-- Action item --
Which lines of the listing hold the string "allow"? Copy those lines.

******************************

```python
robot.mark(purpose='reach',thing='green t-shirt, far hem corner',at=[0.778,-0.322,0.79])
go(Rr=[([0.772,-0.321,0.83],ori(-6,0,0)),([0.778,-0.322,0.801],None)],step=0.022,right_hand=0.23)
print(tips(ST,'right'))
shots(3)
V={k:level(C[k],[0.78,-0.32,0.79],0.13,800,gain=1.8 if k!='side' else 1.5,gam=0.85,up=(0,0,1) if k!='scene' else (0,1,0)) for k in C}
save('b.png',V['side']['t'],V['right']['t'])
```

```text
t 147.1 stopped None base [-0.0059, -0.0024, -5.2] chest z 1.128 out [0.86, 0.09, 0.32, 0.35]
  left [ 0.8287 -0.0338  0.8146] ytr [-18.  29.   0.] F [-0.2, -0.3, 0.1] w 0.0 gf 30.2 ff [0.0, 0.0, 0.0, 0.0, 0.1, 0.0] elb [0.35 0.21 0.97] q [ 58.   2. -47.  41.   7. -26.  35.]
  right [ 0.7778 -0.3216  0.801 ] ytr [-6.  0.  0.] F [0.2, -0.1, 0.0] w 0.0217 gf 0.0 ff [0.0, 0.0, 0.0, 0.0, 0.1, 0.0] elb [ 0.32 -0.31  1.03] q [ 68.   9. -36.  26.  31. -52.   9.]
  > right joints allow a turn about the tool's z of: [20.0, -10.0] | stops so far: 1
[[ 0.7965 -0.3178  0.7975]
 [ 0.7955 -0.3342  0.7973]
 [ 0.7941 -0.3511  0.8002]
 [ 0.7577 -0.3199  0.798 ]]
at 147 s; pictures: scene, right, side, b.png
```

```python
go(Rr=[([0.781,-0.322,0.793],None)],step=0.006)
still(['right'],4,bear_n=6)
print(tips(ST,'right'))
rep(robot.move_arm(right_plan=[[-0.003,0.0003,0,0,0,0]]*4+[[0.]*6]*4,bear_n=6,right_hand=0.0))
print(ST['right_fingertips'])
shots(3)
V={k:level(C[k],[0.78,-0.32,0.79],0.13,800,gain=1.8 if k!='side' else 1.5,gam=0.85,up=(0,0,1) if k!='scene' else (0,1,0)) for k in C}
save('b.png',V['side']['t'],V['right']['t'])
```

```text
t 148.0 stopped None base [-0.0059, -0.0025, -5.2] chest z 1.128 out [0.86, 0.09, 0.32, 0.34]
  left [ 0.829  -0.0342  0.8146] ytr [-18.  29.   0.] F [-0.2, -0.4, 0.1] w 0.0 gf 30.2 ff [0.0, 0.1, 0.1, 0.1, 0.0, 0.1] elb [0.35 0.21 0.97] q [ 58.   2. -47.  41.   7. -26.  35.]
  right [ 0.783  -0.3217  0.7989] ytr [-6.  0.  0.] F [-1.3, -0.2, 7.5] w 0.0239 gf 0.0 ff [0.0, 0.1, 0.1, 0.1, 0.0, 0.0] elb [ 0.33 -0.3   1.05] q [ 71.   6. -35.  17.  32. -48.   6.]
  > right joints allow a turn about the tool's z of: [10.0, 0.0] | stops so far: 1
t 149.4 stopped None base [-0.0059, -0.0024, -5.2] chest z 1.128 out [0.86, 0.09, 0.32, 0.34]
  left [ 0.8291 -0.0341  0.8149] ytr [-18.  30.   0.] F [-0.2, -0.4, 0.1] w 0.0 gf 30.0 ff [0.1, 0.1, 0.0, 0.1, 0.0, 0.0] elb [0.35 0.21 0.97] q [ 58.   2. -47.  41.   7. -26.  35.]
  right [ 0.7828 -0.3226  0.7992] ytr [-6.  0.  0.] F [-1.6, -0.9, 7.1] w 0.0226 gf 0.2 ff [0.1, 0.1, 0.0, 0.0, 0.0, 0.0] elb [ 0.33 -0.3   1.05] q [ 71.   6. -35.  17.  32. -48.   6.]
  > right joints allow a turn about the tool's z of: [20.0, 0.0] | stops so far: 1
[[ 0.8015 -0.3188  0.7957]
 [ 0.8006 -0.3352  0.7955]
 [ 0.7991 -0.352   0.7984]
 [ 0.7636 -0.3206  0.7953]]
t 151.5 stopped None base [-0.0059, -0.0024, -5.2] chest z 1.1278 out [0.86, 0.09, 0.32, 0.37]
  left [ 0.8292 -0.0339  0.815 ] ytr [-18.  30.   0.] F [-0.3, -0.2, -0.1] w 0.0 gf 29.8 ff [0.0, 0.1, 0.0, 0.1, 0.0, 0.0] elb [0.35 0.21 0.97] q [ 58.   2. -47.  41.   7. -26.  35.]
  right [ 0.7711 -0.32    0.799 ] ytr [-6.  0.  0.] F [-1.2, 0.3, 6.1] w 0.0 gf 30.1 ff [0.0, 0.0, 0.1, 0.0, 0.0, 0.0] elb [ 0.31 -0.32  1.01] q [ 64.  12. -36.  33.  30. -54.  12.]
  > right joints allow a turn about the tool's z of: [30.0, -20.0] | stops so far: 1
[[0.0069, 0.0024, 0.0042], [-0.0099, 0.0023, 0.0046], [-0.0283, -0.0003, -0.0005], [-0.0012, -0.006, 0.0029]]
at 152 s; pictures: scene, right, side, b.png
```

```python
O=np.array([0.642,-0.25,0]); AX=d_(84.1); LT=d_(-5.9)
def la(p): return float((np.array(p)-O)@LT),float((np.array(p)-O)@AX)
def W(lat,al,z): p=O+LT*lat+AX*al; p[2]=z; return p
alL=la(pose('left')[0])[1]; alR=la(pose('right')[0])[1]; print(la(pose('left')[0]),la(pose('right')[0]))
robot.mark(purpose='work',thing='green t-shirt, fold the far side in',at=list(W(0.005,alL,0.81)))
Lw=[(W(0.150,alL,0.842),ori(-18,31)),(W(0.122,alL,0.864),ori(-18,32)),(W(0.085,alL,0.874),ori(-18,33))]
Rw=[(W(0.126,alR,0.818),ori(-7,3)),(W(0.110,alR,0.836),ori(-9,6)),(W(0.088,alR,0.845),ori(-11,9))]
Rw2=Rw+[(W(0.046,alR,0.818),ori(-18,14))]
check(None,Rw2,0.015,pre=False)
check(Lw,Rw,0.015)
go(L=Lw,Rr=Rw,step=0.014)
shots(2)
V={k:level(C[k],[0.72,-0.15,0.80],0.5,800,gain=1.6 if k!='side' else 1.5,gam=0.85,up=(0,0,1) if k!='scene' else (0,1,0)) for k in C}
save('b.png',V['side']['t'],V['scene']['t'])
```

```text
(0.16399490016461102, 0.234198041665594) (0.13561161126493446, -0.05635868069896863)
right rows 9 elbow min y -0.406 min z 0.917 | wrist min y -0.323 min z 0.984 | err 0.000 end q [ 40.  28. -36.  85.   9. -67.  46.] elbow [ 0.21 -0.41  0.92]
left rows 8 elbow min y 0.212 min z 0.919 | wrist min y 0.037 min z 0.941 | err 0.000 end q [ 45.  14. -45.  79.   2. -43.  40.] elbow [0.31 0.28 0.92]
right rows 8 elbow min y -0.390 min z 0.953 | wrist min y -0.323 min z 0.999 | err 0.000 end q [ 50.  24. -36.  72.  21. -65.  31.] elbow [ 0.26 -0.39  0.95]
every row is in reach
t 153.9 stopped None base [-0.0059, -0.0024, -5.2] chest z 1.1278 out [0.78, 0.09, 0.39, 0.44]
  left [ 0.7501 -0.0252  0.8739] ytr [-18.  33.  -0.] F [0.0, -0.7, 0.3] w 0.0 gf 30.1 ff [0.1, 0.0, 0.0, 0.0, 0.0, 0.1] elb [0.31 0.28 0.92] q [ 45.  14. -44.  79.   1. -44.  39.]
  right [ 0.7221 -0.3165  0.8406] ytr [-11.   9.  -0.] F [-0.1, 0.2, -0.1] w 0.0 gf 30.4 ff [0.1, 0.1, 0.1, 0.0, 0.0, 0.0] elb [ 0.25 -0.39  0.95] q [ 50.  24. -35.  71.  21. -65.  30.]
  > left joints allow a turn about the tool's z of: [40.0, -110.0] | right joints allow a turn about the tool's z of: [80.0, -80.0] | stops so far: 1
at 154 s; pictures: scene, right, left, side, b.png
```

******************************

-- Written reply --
  > right joints allow a turn about the tool's z of: [20.0, -10.0] | stops so far: 1
  > right joints allow a turn about the tool's z of: [10.0, 0.0] | stops so far: 1
  > right joints allow a turn about the tool's z of: [20.0, 0.0] | stops so far: 1
  > right joints allow a turn about the tool's z of: [30.0, -20.0] | stops so far: 1
  > left joints allow a turn about the tool's z of: [40.0, -110.0] | right joints allow a turn about the tool's z of: [80.0, -80.0] | stops so far: 1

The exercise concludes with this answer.